Despite the higher loss provisions, Deutsche Bank still reported €2.17bn in net profits for the quarter - the highest on record for a quarter and 8% ahead of the previous year, beating market forecasts.

Net revenues were 2% higher than the previous year at €8.67bn. Private bank revenues were up 5% at a record €2.57bn and asset management revenues growing 11% to €802m, outweighing a 3% decline in corporate banking revenues to €1.82bn and a flat performance in the investment bank (revenues were only marginally ahead of last year at €3.37bn).

Meanwhile, total assets under management in the private bank and asset management swelled to €1.8trn, up €146bn over the year, helped by €22bn of net inflows.

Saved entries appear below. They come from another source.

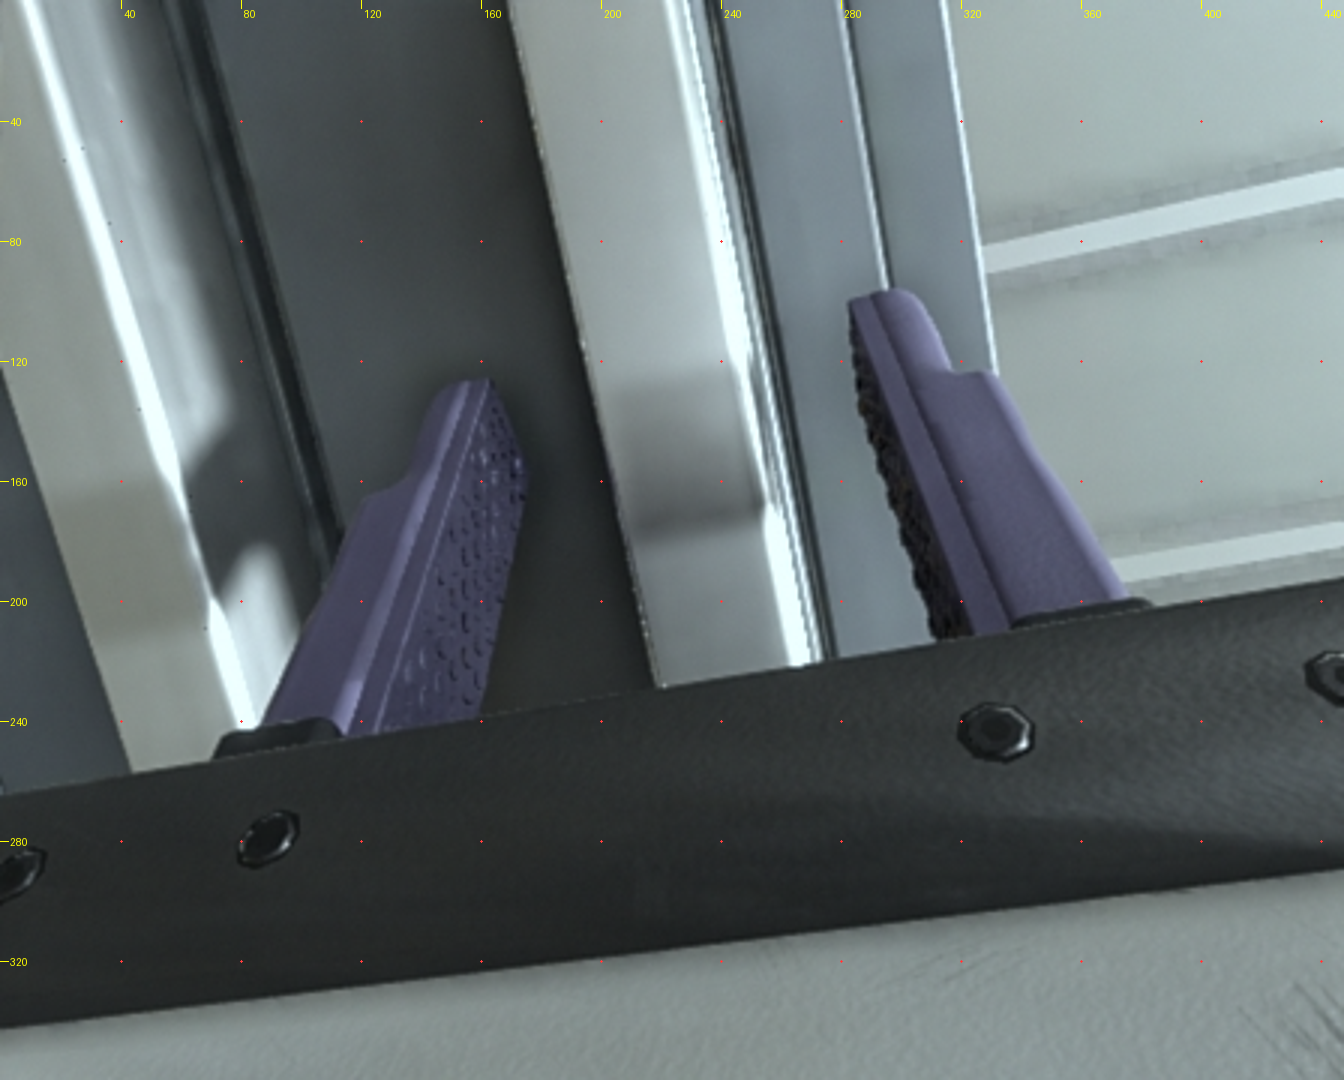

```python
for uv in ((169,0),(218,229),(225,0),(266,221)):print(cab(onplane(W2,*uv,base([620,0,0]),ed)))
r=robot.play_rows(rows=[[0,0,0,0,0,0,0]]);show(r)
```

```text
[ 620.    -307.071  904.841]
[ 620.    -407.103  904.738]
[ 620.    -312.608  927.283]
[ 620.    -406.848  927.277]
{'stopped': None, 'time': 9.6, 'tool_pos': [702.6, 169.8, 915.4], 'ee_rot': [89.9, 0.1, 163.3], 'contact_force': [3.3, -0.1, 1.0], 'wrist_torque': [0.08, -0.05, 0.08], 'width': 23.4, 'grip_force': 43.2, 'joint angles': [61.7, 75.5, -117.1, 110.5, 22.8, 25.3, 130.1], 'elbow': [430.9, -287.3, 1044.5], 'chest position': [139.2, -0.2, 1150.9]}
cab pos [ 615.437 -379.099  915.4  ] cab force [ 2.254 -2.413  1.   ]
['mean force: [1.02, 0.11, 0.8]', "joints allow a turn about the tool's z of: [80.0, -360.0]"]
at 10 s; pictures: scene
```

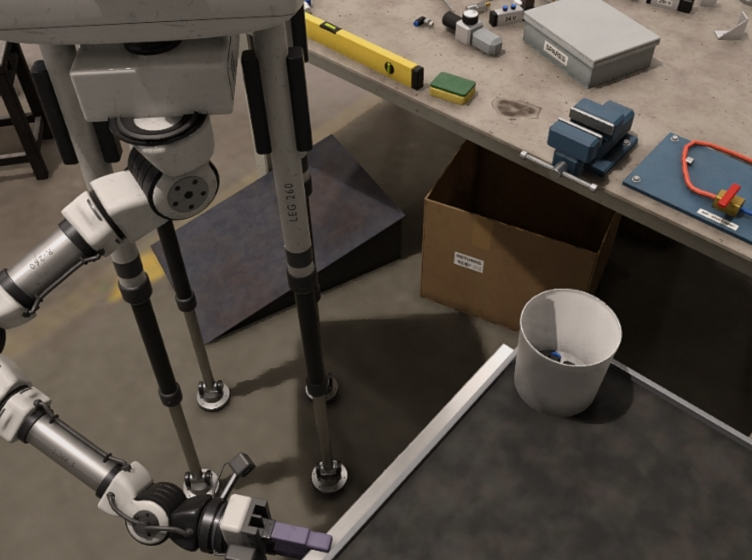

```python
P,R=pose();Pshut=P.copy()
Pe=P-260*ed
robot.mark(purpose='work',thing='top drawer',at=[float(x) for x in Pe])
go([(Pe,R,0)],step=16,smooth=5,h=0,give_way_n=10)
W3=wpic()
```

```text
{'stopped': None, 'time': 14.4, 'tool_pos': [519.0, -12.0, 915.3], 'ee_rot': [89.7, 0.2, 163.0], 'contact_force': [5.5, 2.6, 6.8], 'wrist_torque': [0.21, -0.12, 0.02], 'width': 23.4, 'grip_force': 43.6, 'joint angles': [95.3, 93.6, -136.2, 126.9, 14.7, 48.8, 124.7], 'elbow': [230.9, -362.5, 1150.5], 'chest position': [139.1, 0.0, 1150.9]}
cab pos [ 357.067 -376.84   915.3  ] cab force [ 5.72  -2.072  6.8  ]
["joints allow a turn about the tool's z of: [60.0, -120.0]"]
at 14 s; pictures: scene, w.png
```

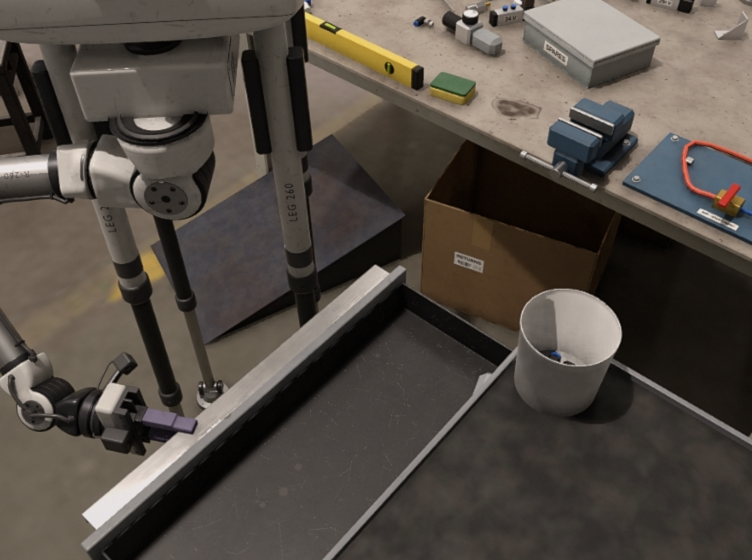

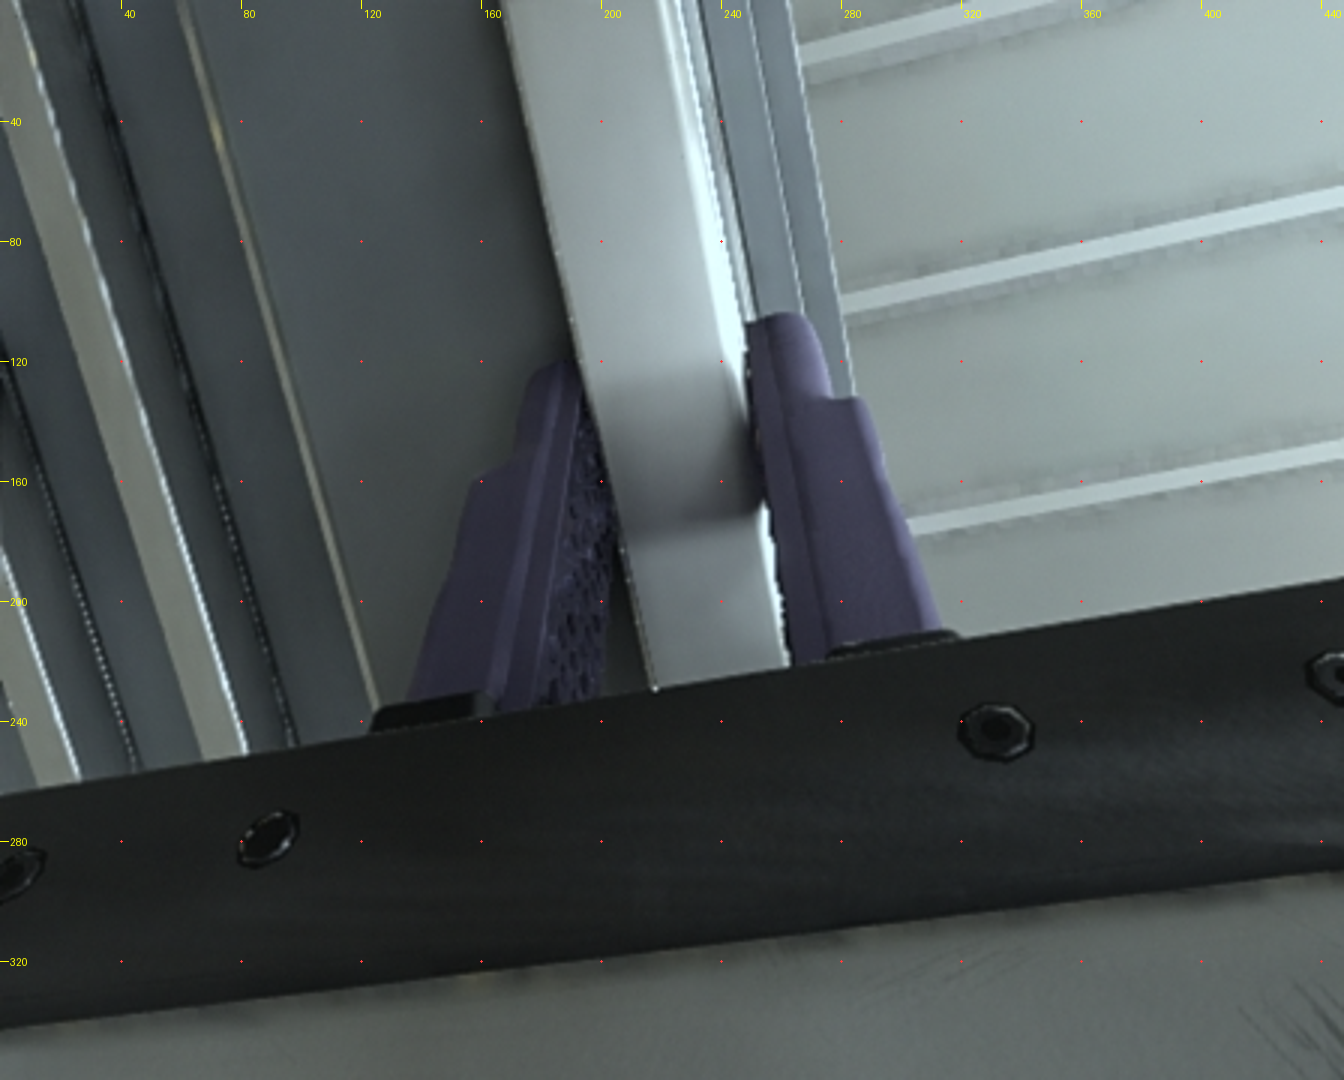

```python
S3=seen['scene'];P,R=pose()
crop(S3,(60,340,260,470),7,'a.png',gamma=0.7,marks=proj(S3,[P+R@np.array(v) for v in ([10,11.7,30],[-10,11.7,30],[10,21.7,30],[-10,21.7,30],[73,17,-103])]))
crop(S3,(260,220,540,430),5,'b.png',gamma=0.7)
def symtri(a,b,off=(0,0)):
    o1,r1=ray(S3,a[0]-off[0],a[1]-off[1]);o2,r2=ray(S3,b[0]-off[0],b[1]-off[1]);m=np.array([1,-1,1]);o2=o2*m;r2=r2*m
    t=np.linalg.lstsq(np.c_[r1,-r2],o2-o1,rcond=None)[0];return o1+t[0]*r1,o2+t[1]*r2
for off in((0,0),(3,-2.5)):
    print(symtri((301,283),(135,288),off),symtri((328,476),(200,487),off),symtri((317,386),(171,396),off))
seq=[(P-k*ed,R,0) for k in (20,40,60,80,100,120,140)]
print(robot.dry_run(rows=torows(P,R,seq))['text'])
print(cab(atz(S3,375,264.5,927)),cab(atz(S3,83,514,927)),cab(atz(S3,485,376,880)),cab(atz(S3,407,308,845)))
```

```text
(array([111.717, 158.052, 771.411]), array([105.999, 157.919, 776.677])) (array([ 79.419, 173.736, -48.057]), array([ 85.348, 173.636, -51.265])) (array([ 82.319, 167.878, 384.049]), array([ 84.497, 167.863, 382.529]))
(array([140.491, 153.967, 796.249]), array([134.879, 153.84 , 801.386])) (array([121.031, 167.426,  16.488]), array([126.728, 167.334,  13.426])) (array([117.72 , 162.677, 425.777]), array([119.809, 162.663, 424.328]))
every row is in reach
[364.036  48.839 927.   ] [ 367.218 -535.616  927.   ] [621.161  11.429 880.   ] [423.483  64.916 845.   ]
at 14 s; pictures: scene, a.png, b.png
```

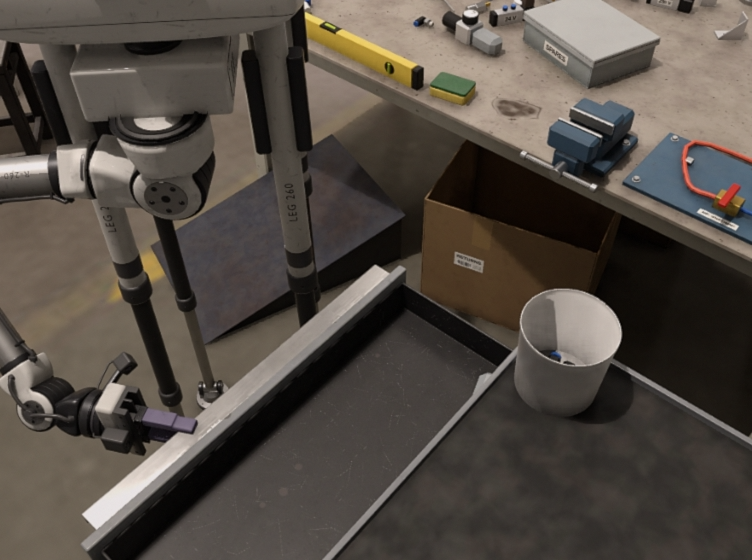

The return on average tangible shareholders' equity improved to 12.7% from 11.9% the year before, while the cost/income ratio dropped to 58.9% from 61.2%.

Chief financial officer Raja Akram hailed it as a "strong performance", helped by "a high-quality earnings mix and durable growth".

"We're building growth momentum in high value businesses through targeted investments and deliberate capital allocation, and further cost flexibility through AI and process reengineering across the bank," he said.